激安葬儀でトラブル続出。新卒女子が泣いて「私には納棺できません!」
このようなモラル破壊、おおよそ葬儀にふさわしくない非人情な下請け葬儀社の行動は、激安葬儀に起因すると佐藤氏は言う。
「先ほどの激安葬儀業者Aの直葬プランで、必要な項目、かかる金額を下記で説明します。下請けの葬儀社が11万8000円で赤字を出さずに葬儀を執り行うのは不可能。本来なら棺代(納棺も含む)だけで8万円必要だからです」
8万円の仕事を1万3000円で受け、利益はわずか5万円以下。

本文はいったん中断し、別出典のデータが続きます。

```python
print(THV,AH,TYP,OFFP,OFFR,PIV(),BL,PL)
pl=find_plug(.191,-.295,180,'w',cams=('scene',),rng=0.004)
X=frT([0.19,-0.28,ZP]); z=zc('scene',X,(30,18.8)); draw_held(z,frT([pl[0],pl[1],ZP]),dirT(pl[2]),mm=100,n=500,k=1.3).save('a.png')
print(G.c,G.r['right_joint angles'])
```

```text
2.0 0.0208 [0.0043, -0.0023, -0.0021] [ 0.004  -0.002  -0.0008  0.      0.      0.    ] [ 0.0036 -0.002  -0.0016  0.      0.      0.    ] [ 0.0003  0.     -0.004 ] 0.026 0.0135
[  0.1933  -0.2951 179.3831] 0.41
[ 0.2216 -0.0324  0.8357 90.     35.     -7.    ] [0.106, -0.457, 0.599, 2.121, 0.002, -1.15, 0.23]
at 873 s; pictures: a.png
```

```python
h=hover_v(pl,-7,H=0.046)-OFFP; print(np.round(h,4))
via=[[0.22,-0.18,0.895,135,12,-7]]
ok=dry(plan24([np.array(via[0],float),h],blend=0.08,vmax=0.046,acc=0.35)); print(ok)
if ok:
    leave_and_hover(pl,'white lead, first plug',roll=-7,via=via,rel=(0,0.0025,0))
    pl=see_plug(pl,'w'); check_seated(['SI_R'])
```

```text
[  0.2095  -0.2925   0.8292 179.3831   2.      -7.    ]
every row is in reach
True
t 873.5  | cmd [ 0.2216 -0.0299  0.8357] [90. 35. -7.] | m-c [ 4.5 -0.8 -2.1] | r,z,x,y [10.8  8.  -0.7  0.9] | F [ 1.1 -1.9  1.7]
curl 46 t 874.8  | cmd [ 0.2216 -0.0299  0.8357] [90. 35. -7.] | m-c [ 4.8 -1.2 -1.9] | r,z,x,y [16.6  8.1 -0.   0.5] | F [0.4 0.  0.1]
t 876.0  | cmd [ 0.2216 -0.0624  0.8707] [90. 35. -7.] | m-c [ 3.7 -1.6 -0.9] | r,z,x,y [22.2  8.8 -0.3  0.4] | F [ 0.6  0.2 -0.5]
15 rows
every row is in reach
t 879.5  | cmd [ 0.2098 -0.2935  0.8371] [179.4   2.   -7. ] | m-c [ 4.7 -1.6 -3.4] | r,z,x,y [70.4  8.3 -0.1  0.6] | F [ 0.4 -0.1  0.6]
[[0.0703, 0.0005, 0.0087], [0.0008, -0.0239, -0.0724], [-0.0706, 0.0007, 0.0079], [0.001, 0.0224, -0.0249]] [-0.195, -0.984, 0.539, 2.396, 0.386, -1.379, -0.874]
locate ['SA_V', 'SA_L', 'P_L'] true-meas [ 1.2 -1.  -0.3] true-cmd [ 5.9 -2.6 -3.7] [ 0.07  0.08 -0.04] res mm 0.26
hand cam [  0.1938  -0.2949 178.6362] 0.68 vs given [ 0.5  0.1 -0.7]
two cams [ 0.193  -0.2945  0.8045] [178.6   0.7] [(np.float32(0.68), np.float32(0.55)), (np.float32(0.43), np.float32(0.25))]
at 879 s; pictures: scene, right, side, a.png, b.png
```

もしこの仕事ばかりが続くのであれば、金銭的な余裕も、社員教育の時間も持つことは難しいだろう。
<通常の葬儀>
寝台車(安置所へ) 3万円
ドライアイス 2万4000円
枕飾り 1万5000円
安置料金3日 1万5000円
棺代 8万円
役所手続き 1万5000円
寝台車(火葬場へ) 1万5000円
火葬料 2万5000円
骨壺 1万2000円
花 5万円
スタッフ 5万円
白木位牌 5000円
合計 33万6000円
<激安葬儀>
寝台車(安置所へ) 0円
ドライアイス 1万2000円
枕飾り 1万円
安置料金3日 0円
棺代 1万3000円
役所手続き 0円
寝台車(火葬場へ) 0円
火葬料 2万5000円
骨壺 5000円
花 3000円
スタッフ 0円
白木位牌 2000円
合計 7万円
激安葬儀の価格 18万8000円
葬儀社の激安葬儀による利益 4万8000円
※激安葬儀の価格「18万8000円」から、激安葬儀費用「7万円」と激安葬儀業者の中抜き金額「7万円」を引くと4万8000円となる(佐藤氏調べ)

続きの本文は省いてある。